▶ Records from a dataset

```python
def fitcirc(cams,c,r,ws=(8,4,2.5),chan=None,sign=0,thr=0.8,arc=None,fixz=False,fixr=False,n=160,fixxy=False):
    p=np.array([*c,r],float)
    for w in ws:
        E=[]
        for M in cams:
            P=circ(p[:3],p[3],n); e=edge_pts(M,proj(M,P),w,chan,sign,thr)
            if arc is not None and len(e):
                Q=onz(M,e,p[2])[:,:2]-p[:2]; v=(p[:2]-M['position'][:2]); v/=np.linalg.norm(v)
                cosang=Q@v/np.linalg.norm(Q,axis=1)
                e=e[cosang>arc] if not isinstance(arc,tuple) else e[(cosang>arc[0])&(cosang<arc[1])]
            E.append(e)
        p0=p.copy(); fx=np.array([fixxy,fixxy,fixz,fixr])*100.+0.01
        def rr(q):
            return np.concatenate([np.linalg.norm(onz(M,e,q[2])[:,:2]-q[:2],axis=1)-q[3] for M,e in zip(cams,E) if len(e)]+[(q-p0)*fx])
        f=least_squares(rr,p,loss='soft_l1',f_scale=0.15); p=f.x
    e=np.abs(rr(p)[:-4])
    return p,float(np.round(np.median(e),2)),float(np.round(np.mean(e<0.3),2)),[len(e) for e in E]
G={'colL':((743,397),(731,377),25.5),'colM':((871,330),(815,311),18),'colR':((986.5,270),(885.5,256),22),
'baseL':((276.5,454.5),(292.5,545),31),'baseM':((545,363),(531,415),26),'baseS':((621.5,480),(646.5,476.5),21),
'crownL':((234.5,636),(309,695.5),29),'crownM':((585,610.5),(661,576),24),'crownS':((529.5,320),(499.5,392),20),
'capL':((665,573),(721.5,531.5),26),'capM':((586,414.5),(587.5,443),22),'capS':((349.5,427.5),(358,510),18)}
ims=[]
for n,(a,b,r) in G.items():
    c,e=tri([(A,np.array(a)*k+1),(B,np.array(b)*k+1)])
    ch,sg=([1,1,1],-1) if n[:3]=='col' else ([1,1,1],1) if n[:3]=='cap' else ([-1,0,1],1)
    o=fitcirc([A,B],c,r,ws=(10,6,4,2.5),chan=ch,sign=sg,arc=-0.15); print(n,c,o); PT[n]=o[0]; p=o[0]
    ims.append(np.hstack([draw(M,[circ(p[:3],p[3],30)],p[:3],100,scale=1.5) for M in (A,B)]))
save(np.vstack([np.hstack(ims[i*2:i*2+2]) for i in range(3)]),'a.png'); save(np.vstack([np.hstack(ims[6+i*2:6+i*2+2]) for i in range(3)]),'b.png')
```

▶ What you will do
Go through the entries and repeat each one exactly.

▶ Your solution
```python
def fitcirc(cams,c,r,ws=(8,4,2.5),chan=None,sign=0,thr=0.8,arc=None,fixz=False,fixr=False,n=160,fixxy=False):
    p=np.array([*c,r],float)
    for w in ws:
        E=[]
        for M in cams:
            P=circ(p[:3],p[3],n); e=edge_pts(M,proj(M,P),w,chan,sign,thr)
            if arc is not None and len(e):
                Q=onz(M,e,p[2])[:,:2]-p[:2]; v=(p[:2]-M['position'][:2]); v/=np.linalg.norm(v)
                cosang=Q@v/np.linalg.norm(Q,axis=1)
                e=e[cosang>arc] if not isinstance(arc,tuple) else e[(cosang>arc[0])&(cosang<arc[1])]
            E.append(e)
        p0=p.copy(); fx=np.array([fixxy,fixxy,fixz,fixr])*100.+0.01
        def rr(q):
            return np.concatenate([np.linalg.norm(onz(M,e,q[2])[:,:2]-q[:2],axis=1)-q[3] for M,e in zip(cams,E) if len(e)]+[(q-p0)*fx])
        f=least_squares(rr,p,loss='soft_l1',f_scale=0.15); p=f.x
    e=np.abs(rr(p)[:-4])
    return p,float(np.round(np.median(e),2)),float(np.round(np.mean(e<0.3),2)),[len(e) for e in E]
G={'colL':((743,397),(731,377),25.5),'colM':((871,330),(815,311),18),'colR':((986.5,270),(885.5,256),22),
'baseL':((276.5,454.5),(292.5,545),31),'baseM':((545,363),(531,415),26),'baseS':((621.5,480),(646.5,476.5),21),
'crownL':((234.5,636),(309,695.5),29),'crownM':((585,610.5),(661,576),24),'crownS':((529.5,320),(499.5,392),20),
'capL':((665,573),(721.5,531.5),26),'capM':((586,414.5),(587.5,443),22),'capS':((349.5,427.5),(358,510),18)}
ims=[]
for n,(a,b,r) in G.items():
    c,e=tri([(A,np.array(a)*k+1),(B,np.array(b)*k+1)])
    ch,sg=([1,1,1],-1) if n[:3]=='col' else ([1,1,1],1) if n[:3]=='cap' else ([-1,0,1],1)
    o=fitcirc([A,B],c,r,ws=(10,6,4,2.5),chan=ch,sign=sg,arc=-0.15); print(n,c,o); PT[n]=o[0]; p=o[0]
    ims.append(np.hstack([draw(M,[circ(p[:3],p[3],30)],p[:3],100,scale=1.5) for M in (A,B)]))
save(np.vstack([np.hstack(ims[i*2:i*2+2]) for i in range(3)]),'a.png'); save(np.vstack([np.hstack(ims[6+i*2:6+i*2+2]) for i in range(3)]),'b.png')
```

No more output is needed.